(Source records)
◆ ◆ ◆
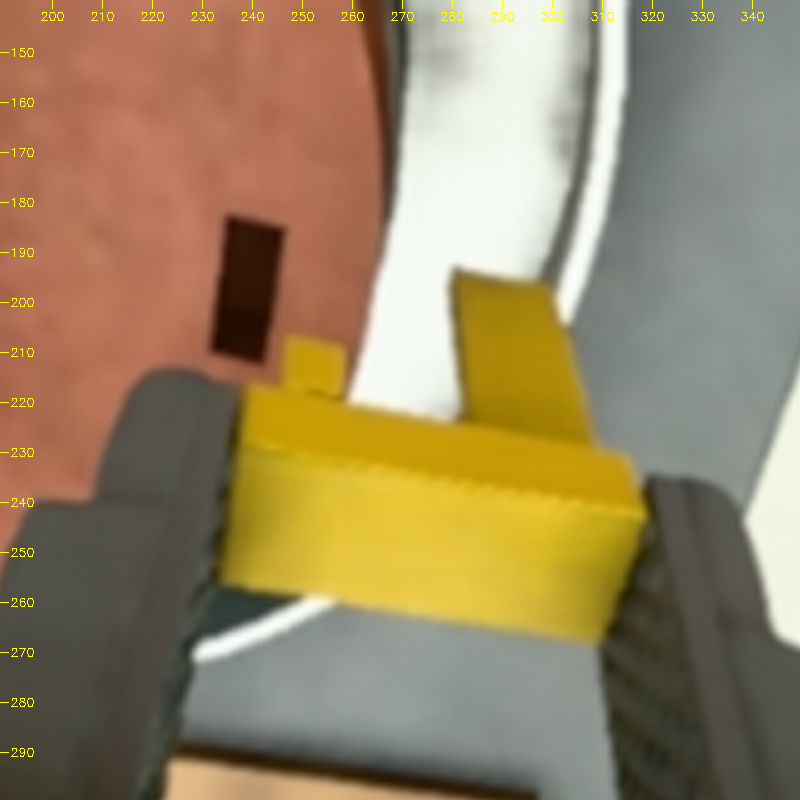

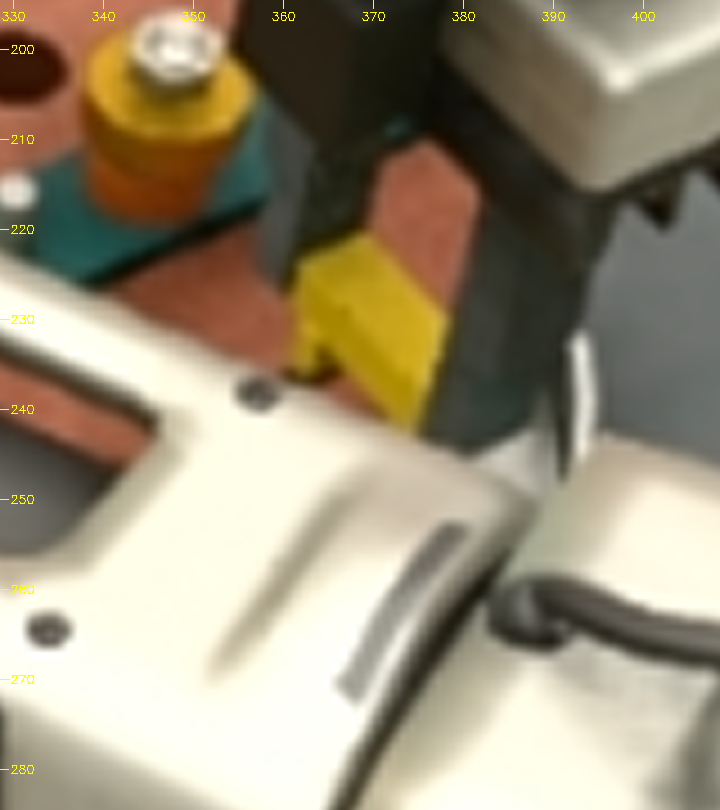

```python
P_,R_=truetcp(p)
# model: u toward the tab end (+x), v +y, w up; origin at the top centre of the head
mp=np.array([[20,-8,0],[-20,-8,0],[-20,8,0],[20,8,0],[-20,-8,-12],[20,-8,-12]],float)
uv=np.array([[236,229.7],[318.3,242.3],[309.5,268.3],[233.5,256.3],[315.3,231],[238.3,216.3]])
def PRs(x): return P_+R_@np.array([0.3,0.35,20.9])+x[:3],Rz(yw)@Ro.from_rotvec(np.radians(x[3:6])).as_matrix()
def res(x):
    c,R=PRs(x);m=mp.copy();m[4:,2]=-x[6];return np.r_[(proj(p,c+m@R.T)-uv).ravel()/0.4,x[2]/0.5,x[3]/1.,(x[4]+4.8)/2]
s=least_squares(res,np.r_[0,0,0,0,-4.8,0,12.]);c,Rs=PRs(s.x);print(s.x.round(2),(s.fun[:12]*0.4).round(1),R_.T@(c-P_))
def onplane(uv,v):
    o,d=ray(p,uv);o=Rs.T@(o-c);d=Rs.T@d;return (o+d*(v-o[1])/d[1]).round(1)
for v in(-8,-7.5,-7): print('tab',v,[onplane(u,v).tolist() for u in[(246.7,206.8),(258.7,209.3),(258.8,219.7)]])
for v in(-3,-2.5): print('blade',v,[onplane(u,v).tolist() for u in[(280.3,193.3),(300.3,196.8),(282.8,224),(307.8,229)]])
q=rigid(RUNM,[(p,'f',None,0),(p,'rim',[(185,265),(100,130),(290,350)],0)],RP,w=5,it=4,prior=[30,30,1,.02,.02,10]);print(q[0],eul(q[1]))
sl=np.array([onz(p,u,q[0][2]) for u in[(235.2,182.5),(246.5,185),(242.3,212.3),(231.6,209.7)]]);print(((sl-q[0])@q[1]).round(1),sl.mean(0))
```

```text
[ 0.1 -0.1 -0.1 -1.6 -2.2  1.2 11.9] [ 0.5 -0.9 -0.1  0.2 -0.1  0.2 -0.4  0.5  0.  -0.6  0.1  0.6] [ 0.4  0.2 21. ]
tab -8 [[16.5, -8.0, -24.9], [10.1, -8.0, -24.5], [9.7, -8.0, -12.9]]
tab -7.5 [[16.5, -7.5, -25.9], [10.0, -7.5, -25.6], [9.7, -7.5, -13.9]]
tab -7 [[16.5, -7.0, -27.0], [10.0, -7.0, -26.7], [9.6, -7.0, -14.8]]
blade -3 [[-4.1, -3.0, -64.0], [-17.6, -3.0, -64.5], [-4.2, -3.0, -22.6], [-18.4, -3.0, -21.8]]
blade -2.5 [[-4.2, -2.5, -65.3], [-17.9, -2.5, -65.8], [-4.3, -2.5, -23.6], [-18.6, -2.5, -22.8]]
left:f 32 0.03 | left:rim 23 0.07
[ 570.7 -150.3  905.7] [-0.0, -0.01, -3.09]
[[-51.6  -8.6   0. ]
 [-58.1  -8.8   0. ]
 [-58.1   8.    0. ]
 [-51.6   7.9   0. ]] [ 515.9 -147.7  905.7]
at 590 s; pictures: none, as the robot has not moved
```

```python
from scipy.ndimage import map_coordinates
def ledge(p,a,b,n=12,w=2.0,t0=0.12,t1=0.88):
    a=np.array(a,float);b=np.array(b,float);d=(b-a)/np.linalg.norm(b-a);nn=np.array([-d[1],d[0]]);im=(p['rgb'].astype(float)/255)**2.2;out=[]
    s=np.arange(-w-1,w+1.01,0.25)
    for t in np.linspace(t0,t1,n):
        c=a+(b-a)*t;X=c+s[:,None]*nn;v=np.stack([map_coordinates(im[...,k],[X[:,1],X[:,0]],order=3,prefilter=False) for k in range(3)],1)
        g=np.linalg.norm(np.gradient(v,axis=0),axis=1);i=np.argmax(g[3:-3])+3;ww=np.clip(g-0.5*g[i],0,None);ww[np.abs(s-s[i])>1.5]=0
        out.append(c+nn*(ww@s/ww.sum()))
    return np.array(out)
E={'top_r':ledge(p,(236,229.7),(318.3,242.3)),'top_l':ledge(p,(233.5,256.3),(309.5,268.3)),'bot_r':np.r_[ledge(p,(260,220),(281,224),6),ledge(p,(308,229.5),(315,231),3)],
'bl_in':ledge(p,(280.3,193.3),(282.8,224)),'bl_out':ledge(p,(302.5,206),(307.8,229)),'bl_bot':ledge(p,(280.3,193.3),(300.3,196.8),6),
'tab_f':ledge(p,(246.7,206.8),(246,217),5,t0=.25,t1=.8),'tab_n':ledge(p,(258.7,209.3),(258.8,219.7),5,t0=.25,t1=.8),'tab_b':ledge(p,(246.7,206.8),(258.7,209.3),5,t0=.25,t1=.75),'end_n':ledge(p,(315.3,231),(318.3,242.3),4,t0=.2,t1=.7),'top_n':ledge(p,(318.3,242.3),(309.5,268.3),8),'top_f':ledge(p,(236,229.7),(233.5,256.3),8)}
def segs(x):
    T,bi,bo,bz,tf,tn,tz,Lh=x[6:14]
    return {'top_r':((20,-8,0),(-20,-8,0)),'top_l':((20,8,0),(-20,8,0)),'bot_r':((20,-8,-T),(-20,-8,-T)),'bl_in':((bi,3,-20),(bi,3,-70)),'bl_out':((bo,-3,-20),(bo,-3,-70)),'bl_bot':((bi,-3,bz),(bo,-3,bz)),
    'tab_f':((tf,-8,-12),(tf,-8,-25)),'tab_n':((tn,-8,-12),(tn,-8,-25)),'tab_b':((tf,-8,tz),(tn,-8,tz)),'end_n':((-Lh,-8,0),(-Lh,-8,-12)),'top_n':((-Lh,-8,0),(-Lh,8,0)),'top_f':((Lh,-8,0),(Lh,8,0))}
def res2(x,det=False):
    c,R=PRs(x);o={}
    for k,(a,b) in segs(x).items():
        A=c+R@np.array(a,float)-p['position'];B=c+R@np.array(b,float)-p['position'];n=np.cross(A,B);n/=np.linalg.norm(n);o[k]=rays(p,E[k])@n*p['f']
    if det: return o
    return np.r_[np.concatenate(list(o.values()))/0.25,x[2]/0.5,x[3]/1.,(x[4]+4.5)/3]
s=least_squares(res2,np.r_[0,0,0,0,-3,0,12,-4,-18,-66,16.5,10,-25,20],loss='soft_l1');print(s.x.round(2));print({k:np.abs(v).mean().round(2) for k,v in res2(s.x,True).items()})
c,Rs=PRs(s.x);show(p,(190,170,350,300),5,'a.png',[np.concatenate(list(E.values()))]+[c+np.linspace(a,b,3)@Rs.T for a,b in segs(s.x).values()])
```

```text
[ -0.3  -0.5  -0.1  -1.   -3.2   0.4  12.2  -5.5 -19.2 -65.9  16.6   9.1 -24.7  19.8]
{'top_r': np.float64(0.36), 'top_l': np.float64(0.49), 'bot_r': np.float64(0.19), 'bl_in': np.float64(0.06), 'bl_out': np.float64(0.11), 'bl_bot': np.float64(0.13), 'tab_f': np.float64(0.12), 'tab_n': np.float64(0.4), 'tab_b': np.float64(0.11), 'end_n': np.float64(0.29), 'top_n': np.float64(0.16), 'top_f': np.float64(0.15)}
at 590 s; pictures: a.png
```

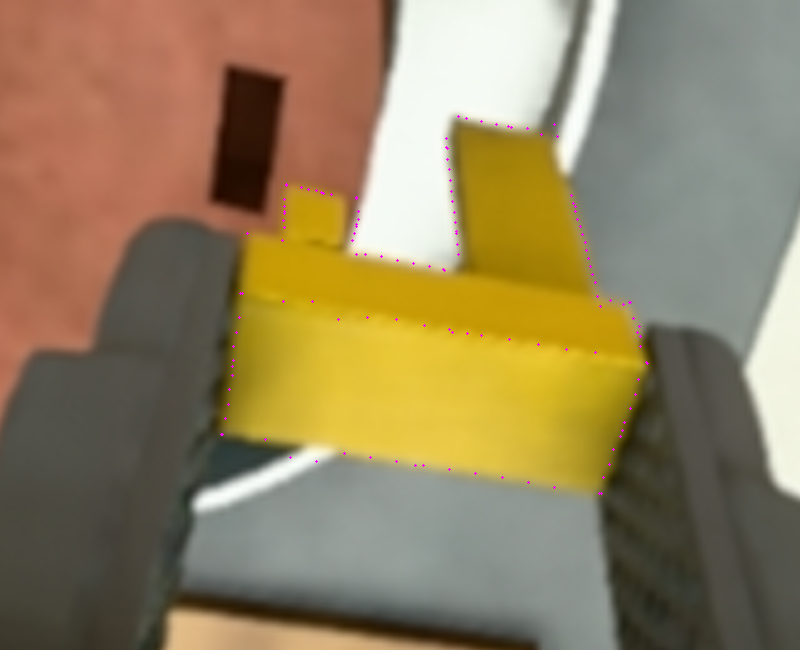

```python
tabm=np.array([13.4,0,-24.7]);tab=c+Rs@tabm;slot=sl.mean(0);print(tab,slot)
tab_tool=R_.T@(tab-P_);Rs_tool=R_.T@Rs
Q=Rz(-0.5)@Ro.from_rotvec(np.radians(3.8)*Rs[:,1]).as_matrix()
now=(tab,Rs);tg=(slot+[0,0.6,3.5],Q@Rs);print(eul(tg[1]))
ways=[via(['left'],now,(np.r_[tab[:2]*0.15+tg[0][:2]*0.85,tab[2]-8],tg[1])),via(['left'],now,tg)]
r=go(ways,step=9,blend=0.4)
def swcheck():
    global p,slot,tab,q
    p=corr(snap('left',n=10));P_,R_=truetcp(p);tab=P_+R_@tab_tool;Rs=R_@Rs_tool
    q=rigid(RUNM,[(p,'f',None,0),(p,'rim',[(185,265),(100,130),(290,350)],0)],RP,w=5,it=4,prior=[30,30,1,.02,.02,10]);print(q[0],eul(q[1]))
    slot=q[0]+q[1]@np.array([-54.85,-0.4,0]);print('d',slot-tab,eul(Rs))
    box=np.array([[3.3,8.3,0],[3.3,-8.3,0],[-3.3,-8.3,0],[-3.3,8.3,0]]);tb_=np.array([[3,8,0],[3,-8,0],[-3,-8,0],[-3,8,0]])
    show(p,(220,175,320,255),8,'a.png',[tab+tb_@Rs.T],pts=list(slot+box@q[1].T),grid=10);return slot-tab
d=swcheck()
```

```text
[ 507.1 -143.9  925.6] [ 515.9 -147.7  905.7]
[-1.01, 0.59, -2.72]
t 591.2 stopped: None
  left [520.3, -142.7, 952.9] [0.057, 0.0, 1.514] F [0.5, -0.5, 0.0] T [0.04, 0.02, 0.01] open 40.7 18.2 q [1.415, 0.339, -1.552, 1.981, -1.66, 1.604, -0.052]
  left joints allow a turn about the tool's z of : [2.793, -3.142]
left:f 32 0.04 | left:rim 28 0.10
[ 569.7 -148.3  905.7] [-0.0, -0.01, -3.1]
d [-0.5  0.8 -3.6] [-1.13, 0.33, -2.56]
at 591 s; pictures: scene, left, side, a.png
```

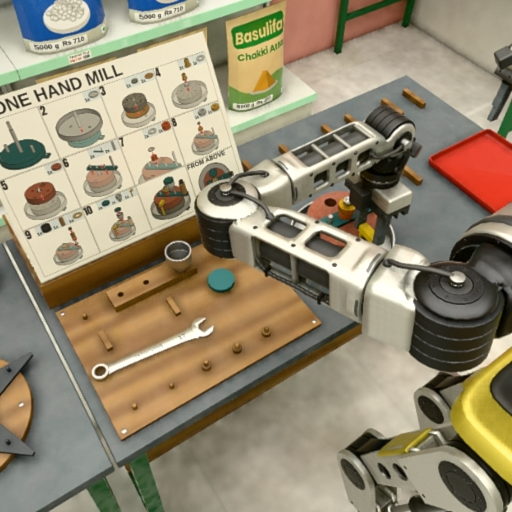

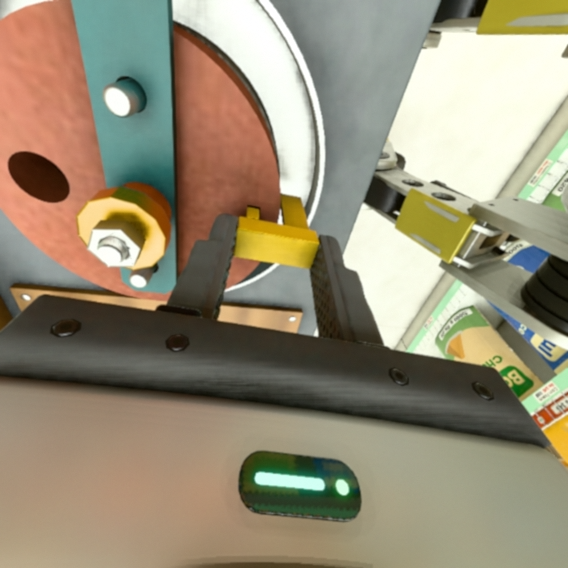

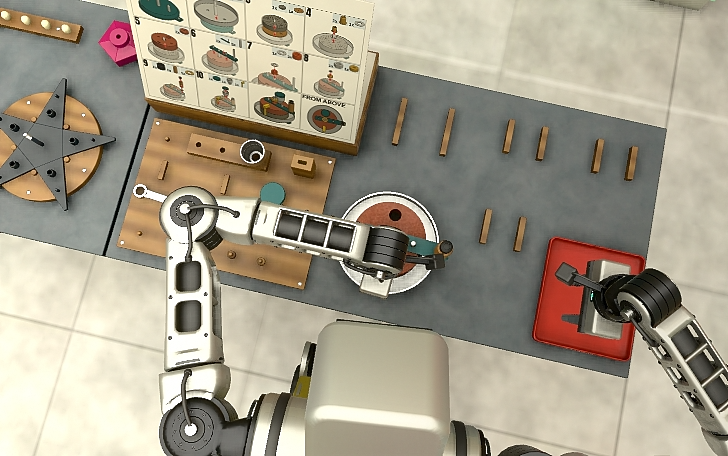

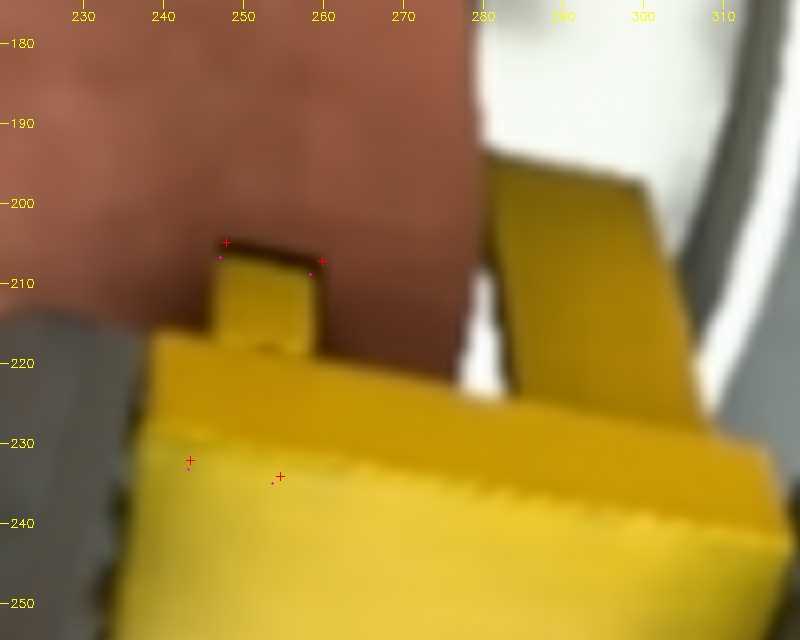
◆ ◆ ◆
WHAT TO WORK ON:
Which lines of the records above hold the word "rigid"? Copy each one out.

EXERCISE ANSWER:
q=rigid(RUNM,[(p,'f',None,0),(p,'rim',[(185,265),(100,130),(290,350)],0)],RP,w=5,it=4,prior=[30,30,1,.02,.02,10]);print(q[0],eul(q[1]))
    q=rigid(RUNM,[(p,'f',None,0),(p,'rim',[(185,265),(100,130),(290,350)],0)],RP,w=5,it=4,prior=[30,30,1,.02,.02,10]);print(q[0],eul(q[1]))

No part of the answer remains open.